A solution would be to turn the supply chain from make-to-stock into make-to-order, which would mean that you care less about forecast information. But few supply chains can simply be changed like this and in every supply chain there is always going to be an element of make-to-stock, if you go upstream far enough.

So what else can we do? Well, increasing planning frequency would be a good start. If every supply chain party would update their forecast weekly, and importantly relay this new forecast to the upstream partners weekly as well, they would reduce the time it takes information to travel through the supply chain from 3 months to 3 weeks. And why stop there…. why not increase the frequency even further and work toward the holy grail of real-time Supply Chain optimization?

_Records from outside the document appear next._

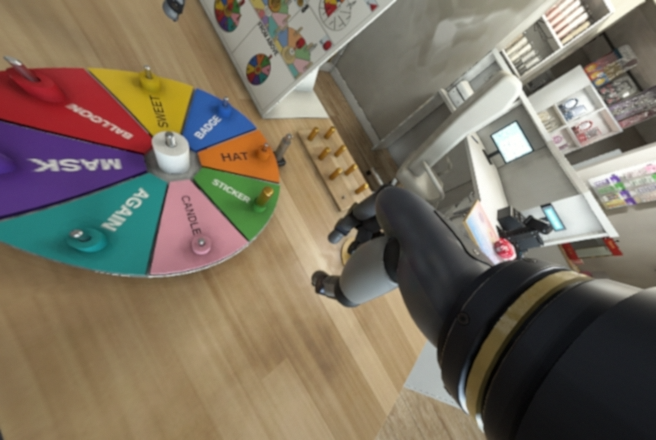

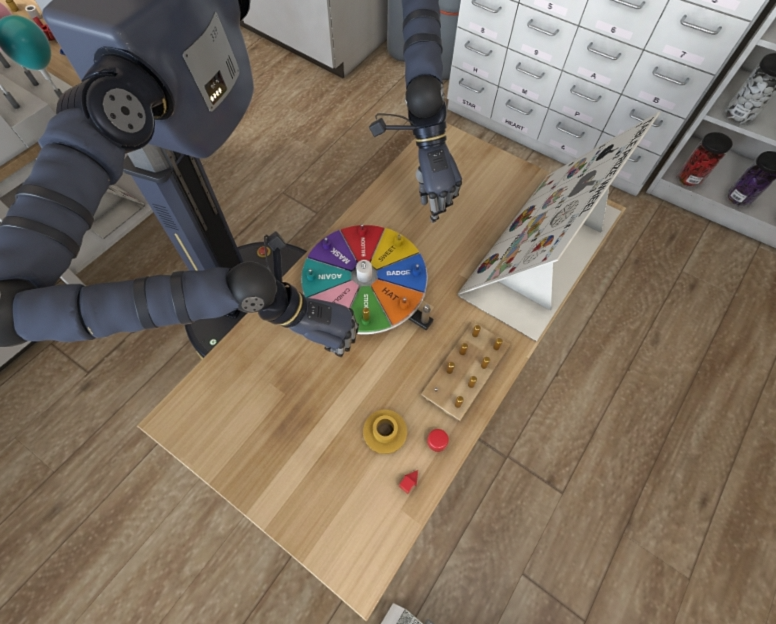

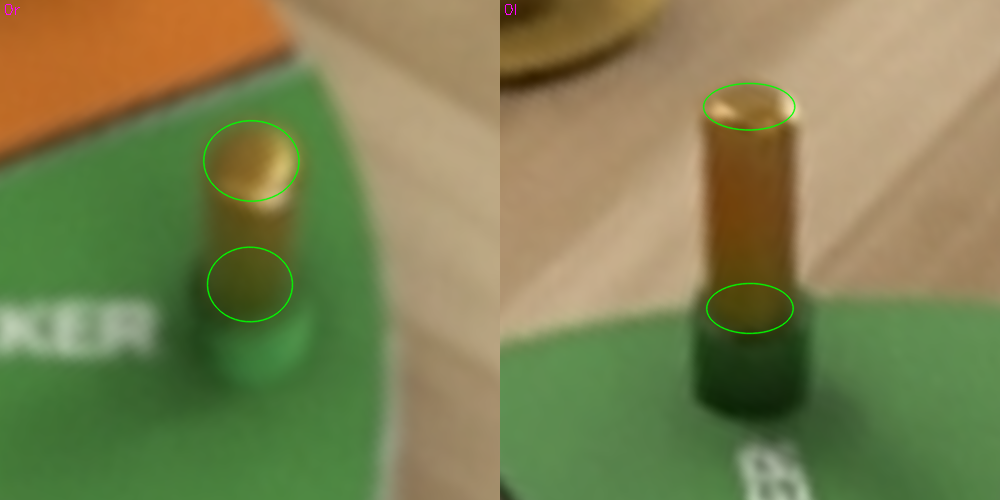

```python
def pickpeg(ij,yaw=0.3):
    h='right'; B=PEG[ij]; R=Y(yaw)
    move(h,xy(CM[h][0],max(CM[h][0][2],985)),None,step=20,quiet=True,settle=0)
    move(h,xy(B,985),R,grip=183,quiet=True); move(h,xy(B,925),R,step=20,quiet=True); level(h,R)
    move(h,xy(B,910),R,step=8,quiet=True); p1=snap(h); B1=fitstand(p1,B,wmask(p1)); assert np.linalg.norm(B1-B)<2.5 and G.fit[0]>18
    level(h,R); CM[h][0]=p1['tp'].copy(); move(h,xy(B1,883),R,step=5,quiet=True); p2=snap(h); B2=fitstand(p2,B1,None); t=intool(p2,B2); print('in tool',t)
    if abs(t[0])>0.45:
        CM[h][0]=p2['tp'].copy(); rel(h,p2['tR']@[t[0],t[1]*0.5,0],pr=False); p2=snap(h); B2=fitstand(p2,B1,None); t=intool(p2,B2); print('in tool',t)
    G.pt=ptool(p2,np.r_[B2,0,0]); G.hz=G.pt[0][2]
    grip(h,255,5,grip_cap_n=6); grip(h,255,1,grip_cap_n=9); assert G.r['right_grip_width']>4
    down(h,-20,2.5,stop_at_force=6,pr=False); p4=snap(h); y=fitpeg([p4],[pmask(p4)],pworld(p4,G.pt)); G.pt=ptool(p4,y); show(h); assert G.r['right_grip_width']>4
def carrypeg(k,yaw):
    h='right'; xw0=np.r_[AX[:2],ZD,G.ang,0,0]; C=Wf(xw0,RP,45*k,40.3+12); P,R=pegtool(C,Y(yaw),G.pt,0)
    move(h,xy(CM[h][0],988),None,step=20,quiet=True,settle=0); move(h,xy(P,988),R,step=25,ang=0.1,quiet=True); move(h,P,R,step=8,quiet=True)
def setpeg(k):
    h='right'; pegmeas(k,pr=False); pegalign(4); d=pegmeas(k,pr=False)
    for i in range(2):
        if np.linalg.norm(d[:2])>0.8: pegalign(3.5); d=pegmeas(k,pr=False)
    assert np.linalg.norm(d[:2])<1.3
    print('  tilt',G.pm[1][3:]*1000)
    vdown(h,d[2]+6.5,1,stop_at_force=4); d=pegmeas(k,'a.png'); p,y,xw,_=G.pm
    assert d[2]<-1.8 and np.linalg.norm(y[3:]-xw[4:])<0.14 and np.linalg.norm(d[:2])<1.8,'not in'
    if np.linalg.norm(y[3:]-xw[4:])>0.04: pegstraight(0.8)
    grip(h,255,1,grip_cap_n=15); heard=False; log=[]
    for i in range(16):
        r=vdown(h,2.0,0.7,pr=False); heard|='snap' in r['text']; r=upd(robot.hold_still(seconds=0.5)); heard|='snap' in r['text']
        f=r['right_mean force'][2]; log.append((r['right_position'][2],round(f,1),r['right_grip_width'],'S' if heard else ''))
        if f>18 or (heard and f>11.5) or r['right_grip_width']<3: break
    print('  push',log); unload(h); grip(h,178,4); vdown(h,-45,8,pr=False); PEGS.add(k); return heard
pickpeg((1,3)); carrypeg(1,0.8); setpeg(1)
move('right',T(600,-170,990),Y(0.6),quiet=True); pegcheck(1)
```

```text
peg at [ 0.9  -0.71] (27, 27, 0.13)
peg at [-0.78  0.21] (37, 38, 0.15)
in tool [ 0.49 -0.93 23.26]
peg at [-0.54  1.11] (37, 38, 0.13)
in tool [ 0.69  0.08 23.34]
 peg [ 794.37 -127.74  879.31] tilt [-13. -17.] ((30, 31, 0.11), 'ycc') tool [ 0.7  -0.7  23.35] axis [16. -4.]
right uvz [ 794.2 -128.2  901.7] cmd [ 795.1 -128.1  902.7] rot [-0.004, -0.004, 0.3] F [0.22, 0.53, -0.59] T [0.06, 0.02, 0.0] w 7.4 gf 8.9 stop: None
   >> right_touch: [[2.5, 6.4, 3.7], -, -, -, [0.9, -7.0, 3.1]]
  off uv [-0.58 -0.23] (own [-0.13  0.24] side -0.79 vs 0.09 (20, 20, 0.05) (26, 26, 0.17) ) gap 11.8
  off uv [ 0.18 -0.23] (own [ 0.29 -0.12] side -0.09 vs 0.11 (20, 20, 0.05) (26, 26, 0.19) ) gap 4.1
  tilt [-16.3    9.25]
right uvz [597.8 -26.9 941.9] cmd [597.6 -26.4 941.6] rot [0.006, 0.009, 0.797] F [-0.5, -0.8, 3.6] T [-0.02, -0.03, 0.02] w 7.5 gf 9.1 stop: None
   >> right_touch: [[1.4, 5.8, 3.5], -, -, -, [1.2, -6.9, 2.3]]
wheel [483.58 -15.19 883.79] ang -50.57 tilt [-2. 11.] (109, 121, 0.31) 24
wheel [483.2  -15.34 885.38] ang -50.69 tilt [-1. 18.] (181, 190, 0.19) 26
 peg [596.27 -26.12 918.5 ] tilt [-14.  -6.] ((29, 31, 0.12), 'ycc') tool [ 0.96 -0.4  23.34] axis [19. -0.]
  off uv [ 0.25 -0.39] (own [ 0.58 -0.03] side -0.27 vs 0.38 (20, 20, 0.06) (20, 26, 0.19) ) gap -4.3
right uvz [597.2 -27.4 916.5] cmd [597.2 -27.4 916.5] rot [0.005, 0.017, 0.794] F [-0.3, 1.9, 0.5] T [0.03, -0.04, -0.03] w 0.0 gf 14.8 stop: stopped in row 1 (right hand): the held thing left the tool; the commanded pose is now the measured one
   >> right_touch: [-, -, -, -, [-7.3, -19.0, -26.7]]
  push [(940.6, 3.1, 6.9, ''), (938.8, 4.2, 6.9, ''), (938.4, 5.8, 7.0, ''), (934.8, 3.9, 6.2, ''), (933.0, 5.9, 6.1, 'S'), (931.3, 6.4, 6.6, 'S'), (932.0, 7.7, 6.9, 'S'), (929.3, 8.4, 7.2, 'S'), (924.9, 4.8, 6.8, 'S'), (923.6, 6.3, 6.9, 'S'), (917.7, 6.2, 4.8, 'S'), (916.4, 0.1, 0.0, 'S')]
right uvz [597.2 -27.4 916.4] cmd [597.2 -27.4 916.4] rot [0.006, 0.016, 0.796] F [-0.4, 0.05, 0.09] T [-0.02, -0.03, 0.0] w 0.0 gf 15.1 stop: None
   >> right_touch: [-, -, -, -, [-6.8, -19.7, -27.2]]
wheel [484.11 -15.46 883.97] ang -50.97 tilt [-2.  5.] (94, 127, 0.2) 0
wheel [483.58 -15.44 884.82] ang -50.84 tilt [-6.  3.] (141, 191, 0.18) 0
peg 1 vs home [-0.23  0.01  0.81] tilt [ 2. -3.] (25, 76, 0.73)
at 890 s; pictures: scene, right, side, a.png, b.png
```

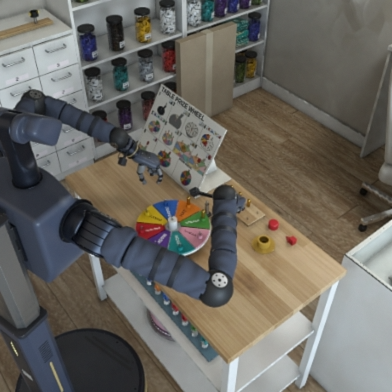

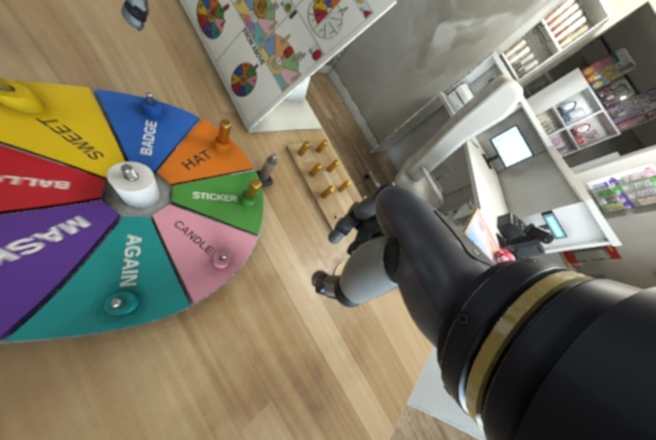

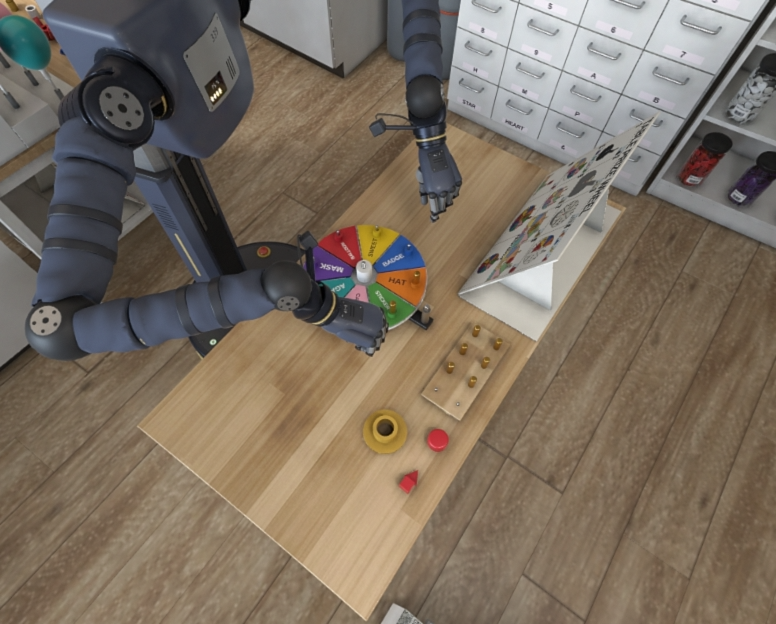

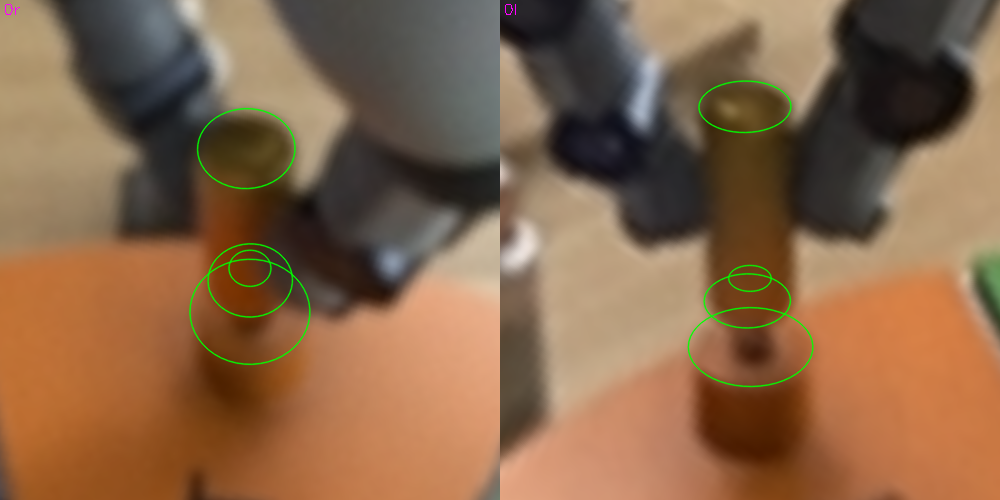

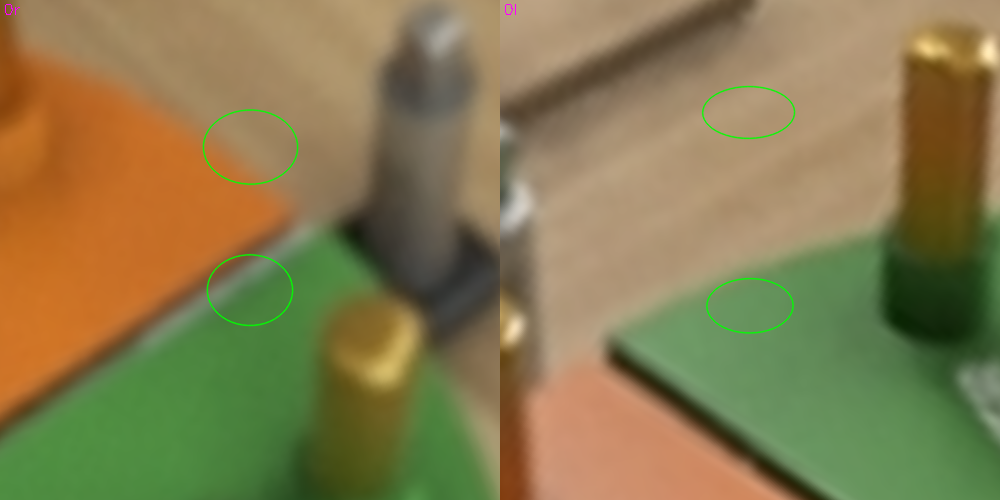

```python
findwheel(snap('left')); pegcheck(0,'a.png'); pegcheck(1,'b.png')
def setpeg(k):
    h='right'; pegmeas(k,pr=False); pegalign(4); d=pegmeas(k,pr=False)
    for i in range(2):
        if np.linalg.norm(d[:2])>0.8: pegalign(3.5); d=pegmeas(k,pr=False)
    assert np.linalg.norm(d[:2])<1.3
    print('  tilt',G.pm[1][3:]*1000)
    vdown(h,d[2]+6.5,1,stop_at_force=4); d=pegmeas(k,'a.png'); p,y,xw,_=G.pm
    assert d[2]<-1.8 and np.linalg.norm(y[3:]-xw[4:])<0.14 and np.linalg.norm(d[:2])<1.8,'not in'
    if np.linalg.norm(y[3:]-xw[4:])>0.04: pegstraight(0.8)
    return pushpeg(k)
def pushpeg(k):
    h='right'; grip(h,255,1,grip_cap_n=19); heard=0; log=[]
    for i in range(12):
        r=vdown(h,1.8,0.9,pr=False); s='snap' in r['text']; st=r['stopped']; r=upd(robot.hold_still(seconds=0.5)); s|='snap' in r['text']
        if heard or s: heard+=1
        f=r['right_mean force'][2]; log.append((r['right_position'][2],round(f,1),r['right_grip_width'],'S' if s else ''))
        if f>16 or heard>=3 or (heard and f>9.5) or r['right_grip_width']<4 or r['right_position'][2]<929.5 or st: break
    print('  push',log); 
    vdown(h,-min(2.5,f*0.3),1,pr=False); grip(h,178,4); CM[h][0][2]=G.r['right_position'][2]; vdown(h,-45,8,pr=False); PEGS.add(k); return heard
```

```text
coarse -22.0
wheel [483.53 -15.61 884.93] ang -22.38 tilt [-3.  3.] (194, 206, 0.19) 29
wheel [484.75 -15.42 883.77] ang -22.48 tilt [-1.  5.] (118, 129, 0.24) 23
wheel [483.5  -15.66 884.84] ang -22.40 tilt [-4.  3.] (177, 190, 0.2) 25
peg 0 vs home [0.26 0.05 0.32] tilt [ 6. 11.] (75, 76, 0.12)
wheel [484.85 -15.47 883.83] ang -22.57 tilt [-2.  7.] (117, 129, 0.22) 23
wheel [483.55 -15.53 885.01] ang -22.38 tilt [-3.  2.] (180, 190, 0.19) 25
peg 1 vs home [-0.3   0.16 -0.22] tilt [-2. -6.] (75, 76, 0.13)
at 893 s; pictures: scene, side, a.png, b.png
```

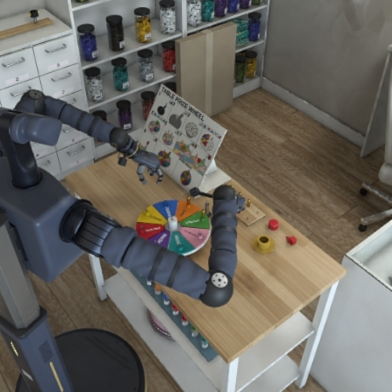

A good place to start looking for inspiration on this subject is the retail industry. Here partners have been sharing information by applying CPFR. (Collaborative Planning, Forecasting, and Replenishment) for many years. They have been using point-of-sale data to give the most accurate, real-time, customer demand information to upstream partners. This process (Real-Time Supply Chain Planning) is not easy and requires commitment from all partners to work, but surely the rewards are worth the effort?

Oh, and for those interested, my friend will live to see many more days.